Ex-analista de inteligência do Ministério da Justiça, Clebson Ferreira de Paula Vieira disse ontem ao Supremo Tribunal Federal (STF) que suspeitou de ordens do alto escalão da equipe do ex-ministro Anderson Torres para mapear os municípios em que Luiz Inácio Lula da Silva (PT) e Jair Bolsonaro (PL) tinham recebido mais de 70% dos votos no primeiro turno das eleições de 2022.
Indicado como testemunha da Procuradoria-Geral da República (PGR) no processo da trama golpista, Vieira disse que guardou toda a documentação relacionada aos pedidos da ex-diretora de Inteligência Marília Ferreira para apresentá-la à investigação.
Segundo Clebson, a equipe de Torres havia demandado a ele duas análises após o primeiro turno do pleito. A primeira era identificar as cidades em que os candidatos tiveram mais de 70% dos votos, e a segunda tratava sobre a distribuição do efetivo da Polícia Rodoviária Federal (PRF).

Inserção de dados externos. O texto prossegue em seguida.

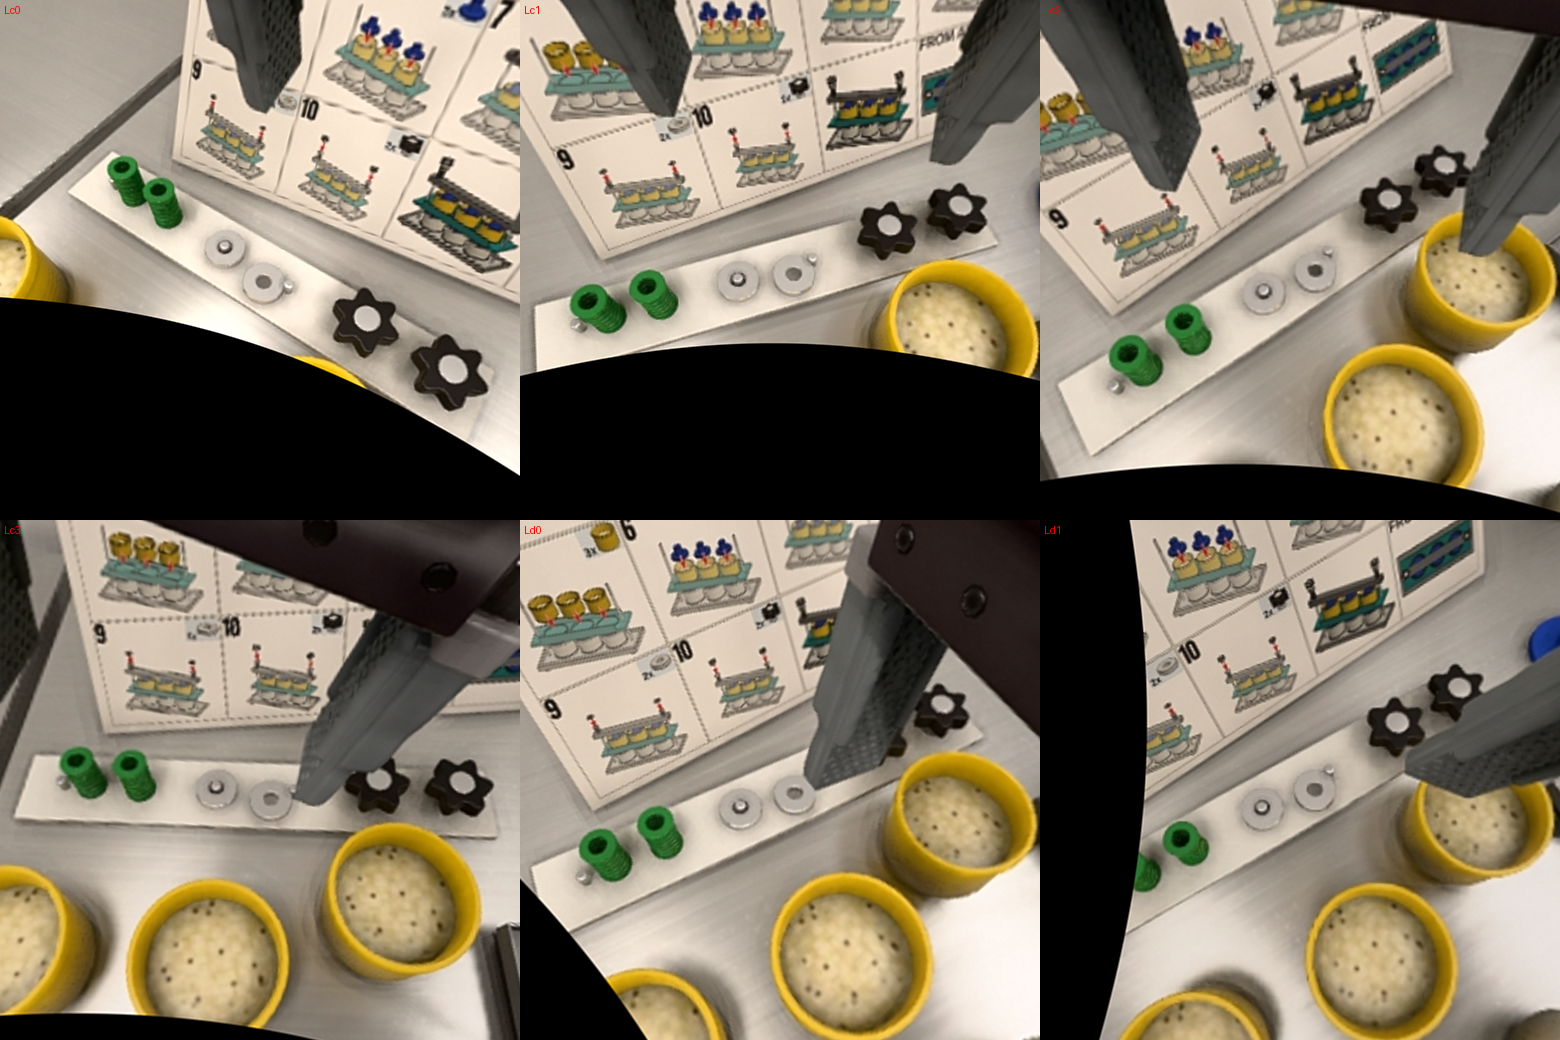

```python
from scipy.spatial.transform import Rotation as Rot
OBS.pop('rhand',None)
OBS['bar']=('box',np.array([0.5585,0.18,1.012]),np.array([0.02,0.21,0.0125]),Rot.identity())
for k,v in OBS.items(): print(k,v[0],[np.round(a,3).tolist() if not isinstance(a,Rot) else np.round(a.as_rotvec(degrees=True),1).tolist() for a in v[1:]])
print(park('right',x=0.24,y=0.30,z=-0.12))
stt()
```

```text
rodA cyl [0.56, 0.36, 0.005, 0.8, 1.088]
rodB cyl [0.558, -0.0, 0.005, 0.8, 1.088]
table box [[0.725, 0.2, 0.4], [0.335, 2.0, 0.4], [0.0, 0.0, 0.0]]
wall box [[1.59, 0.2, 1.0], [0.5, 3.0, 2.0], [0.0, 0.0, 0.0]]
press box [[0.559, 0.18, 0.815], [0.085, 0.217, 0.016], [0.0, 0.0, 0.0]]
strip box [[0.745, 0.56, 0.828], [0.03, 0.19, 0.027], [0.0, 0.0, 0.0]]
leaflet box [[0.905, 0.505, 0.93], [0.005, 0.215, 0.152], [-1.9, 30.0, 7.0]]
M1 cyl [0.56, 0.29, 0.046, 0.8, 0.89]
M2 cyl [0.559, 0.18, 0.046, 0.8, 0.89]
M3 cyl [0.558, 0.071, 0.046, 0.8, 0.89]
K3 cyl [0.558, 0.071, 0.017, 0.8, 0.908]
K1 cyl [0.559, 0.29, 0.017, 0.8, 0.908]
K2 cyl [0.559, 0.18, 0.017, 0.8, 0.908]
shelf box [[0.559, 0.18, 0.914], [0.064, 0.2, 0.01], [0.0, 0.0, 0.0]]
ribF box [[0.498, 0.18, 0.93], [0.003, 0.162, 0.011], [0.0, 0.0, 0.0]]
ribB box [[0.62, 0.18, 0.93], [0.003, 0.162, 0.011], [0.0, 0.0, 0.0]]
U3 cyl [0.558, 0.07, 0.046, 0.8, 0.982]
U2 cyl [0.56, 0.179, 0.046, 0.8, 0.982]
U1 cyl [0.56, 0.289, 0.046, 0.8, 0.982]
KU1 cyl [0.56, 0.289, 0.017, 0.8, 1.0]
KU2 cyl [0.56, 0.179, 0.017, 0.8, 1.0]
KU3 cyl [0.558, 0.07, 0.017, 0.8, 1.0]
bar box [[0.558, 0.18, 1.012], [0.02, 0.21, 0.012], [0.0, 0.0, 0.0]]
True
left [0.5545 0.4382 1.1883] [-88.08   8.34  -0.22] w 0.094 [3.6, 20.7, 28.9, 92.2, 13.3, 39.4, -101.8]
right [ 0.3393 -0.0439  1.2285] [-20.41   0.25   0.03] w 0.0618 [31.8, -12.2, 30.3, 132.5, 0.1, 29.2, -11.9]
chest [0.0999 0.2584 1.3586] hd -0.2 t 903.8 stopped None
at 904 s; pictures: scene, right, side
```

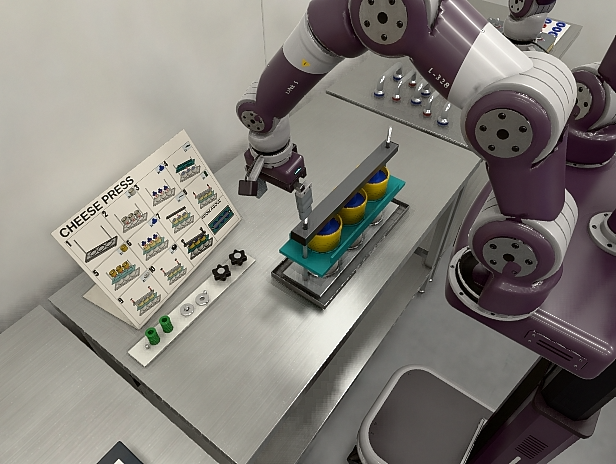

O procurador-geral da República, Paulo Gonet, perguntou se Vieira havia estranhado as ordens. "Imediatamente. Era uma época complicada. Eu diria que havia um viés cognitivo político (...) Tudo foi somando para um raciocínio que o que aconteceu no dia do segundo turno, eu já sabia que ia acontecer", respondeu.
Segundo a denúncia da PGR, a direção da PRF montou blitze no segundo turno das eleições para dificultar a ida de eleitores de Lula aos locais de votação.
Clebson Vieira disse que teve convicção de que os dados levantados por ele haviam sido usados para uma finalidade ilegal quando viu a movimentação da PRF no dia da eleição. "À época eu fiquei apavorado porque eu vi que uma habilidade técnica minha foi utilizada para uma tomada de decisão ilegal. Eu só me preparei para que no momento oportuno eu pudesse falar."
O ministro Alexandre de Moraes iniciou a fase de depoimento das testemunhas do processo contra o núcleo central da trama golpista de 2022. O grupo tem como réus o ex-presidente Bolsonaro, Alexandre Ramagem (deputado federal e ex-chefe da Abin), Almir Garnier (ex-comandante da Marinha), Anderson Torres (ex-ministro da Justiça), Augusto Heleno (ex-ministro do GSI), Mauro Cid (ex-ajudante de ordens de Bolsonaro), Paulo Sérgio Nogueira (ex-ministro da Defesa) e Walter Braga Netto (ex-ministro da Casa Civil e da Defesa).
Eles são acusados pelos crimes de organização criminosa armada, tentativa de abolição violenta do Estado Democrático de Direito, golpe de Estado, dano qualificado pela violência e grave ameaça contra o patrimônio público e deterioração do patrimônio tombado. Somadas, as penas máximas podem passar de 40 anos de prisão.
A acusação e as defesas indicaram mais de 80 testemunhas para serem ouvidas pelo Supremo em duas semanas de audiências. Os primeiros depoentes são os escolhidos pela PGR.